If any of the four stops the repeated trouble, then the interfering electrical noise could be coming in on all of them. It's just that all four have to be connected for the trouble to show up.
Aux Power Output
Even the aux power output wires could be carrying the interfering signals into the booster panel.
In most cases, if it's not a circuit trouble on the circuit board itself, the cause of the repeated trouble is outside interference coming into the panel.
Low Hanging Fruit
Do the easy and fast troubleshooting first. Perhaps you'll find the problem. If the troubleshooting is going nowhere, try something different. Remember, as you're doing the easy troubleshooting, you will also be learning more about the system, and as you progress to harder techniques, you'll be building on what you've learned.
The biggest part of all this is duplicating the trouble. Be able to reproduce the trouble and you'll be better able to follow the trouble to its cause or causes.
The interfering electrical noise could be anything from 50 or 60 HZ all the way up to 100 MHz. I've seen where both radio and TV stations get in there. In one case, an AM radio station transmitter was a couple of miles away, and did not cause a problem until one fall when there was an exceptional amount of rain, which reduced the resistance to the radio signal in nearby swamps. It actually was a simple fix, but I had to use an oscilloscope in order to verify that there was radio signal interference on the Notification Appliance Circuits (NAC).
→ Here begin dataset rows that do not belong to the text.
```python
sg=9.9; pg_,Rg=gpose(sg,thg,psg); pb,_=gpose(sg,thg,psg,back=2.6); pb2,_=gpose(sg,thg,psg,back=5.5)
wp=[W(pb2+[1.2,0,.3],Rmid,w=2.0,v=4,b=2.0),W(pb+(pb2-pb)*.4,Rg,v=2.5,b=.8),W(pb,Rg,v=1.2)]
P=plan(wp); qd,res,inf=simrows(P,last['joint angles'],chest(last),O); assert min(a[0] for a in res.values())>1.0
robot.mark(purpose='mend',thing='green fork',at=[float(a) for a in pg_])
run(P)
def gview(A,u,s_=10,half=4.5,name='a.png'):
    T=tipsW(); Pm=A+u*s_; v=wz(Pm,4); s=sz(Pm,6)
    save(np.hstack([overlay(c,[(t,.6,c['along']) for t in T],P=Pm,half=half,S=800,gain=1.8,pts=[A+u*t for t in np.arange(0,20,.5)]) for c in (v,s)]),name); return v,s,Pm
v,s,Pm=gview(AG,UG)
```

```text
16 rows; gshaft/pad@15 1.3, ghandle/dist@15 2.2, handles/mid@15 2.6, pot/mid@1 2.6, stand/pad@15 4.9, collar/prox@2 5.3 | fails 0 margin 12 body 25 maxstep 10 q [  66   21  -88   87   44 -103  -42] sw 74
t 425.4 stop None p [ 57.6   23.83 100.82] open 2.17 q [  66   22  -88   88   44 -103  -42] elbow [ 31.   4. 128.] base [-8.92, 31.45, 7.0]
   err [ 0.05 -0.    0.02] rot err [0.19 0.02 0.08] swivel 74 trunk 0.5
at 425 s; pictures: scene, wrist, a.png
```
Look for any commercial radio or TV tower within 3 miles of the Condo. Find out what station it is and contact the chief engineer. Find out if the station is doing anything different during those hours. Keep in mind that the radio or TV station is under no obligation to change how they're doing anything; if there is interference from the radio or TV station, it's really your problem. However, if the trouble is coming from their station, most chief engineers are willing to give you counseling to help you clear up your troubles.
Radio and TV stations do their testing in the wee hours of the morning; hours when they will interfere with the lest number of people listening to the station.
When troubleshooting, don't assume that the trouble is really coming from the circuit that gets disconnected. For instance, if the trouble stops when disconnecting both wires of NAC 1, check the panel by disconnecting all of the others, and then reconnect NAC 1. You might be surprised by the result. It could be that the problems accumulate and it takes all 4 circuits connected before the problem becomes apparent.
When troubleshooting, before doing anything, take lots of pictures so the wires can be replaced exactly where they came from.